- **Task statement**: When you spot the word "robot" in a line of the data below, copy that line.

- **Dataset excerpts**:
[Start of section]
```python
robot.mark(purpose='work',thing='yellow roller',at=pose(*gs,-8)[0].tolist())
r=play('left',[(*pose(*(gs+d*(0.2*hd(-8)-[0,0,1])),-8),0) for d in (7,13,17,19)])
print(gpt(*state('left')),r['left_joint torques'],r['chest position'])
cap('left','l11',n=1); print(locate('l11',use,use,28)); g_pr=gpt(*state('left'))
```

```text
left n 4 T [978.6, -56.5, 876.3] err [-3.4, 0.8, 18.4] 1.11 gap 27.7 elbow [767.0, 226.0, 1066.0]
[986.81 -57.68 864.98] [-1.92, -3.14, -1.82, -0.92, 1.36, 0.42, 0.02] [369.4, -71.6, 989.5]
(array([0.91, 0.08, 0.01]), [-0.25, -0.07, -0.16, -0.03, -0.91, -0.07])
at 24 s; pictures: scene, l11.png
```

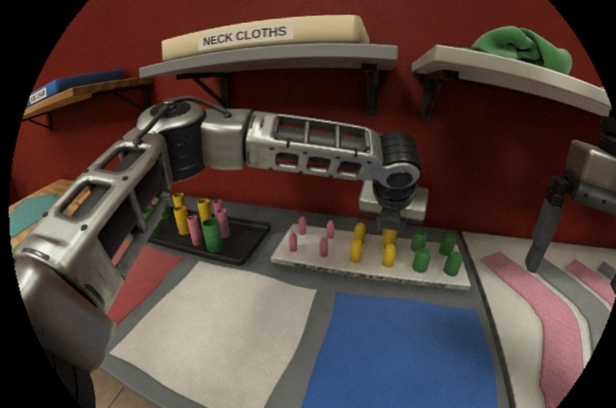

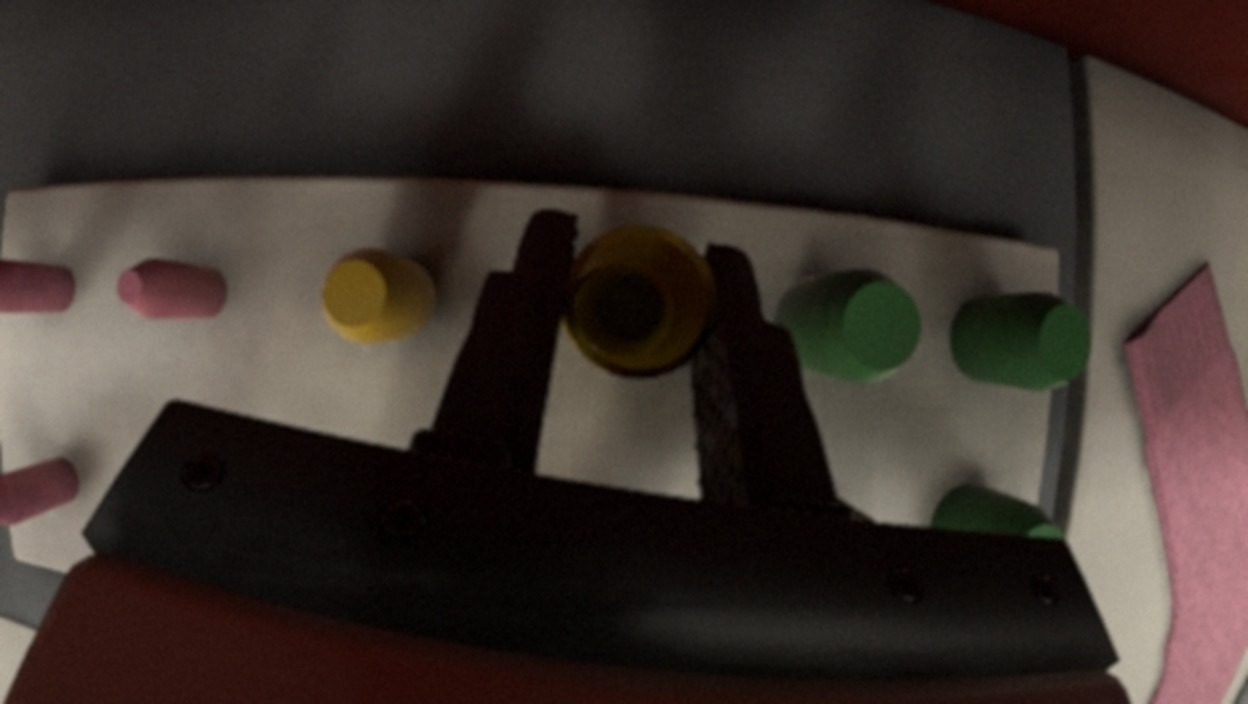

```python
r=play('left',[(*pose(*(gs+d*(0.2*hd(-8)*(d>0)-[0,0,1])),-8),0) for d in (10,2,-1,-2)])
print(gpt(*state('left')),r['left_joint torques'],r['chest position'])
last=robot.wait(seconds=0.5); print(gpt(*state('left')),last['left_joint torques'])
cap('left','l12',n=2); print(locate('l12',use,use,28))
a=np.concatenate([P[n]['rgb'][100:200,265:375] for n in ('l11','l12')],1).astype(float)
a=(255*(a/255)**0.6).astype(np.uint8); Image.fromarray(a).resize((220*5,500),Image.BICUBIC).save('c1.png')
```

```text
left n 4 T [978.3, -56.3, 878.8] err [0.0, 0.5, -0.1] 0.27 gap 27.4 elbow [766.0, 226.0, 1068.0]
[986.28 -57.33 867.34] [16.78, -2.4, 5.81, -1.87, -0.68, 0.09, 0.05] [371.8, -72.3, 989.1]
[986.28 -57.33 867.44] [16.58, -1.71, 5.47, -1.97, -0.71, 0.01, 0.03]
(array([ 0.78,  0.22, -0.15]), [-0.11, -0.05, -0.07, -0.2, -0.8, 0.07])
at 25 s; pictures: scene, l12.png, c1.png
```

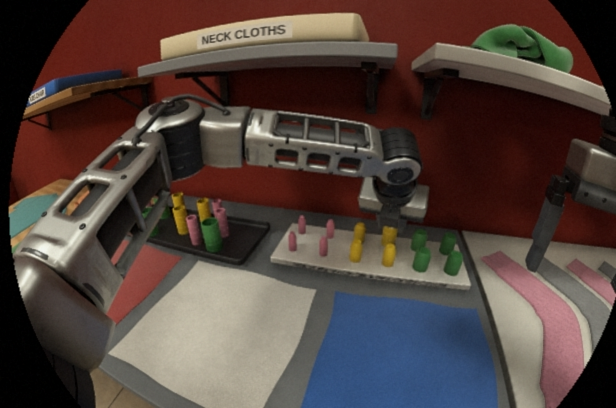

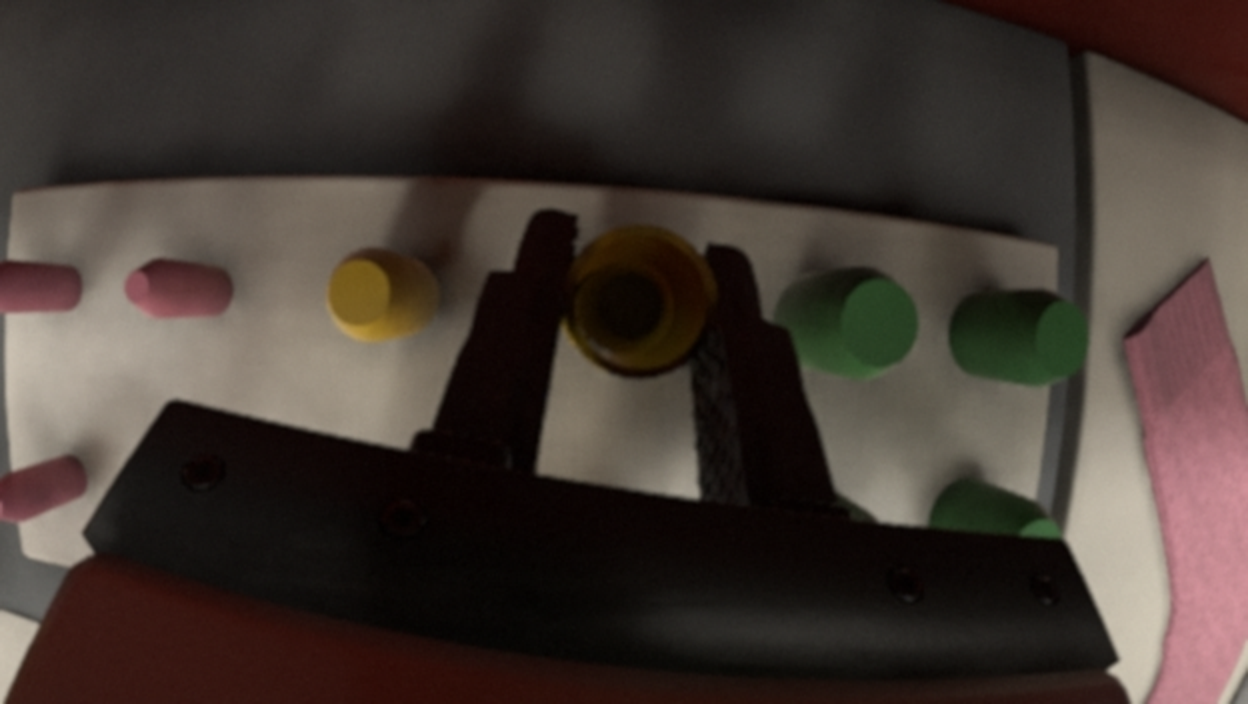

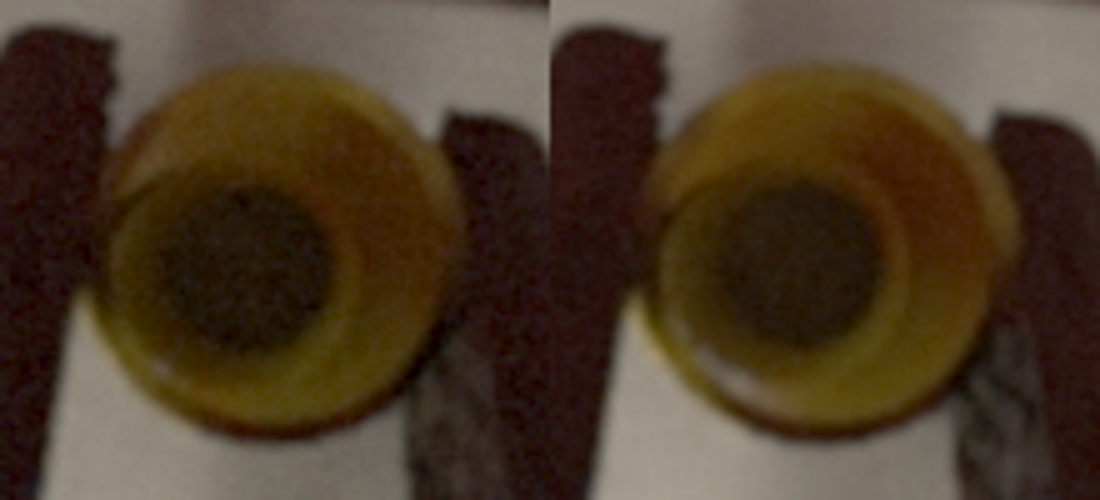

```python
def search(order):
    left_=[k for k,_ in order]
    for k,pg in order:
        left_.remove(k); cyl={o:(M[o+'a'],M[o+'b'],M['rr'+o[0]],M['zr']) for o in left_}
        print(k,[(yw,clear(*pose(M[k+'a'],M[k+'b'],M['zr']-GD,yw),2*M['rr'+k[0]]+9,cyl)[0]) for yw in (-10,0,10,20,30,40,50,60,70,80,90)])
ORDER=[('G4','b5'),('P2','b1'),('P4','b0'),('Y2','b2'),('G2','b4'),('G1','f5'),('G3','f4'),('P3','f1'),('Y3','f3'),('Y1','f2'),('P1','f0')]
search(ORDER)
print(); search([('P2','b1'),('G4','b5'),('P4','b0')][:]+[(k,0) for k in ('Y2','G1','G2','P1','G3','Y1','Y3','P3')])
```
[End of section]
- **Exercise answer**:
robot.mark(purpose='work',thing='yellow roller',at=pose(*gs,-8)[0].tolist())
last=robot.wait(seconds=0.5); print(gpt(*state('left')),last['left_joint torques'])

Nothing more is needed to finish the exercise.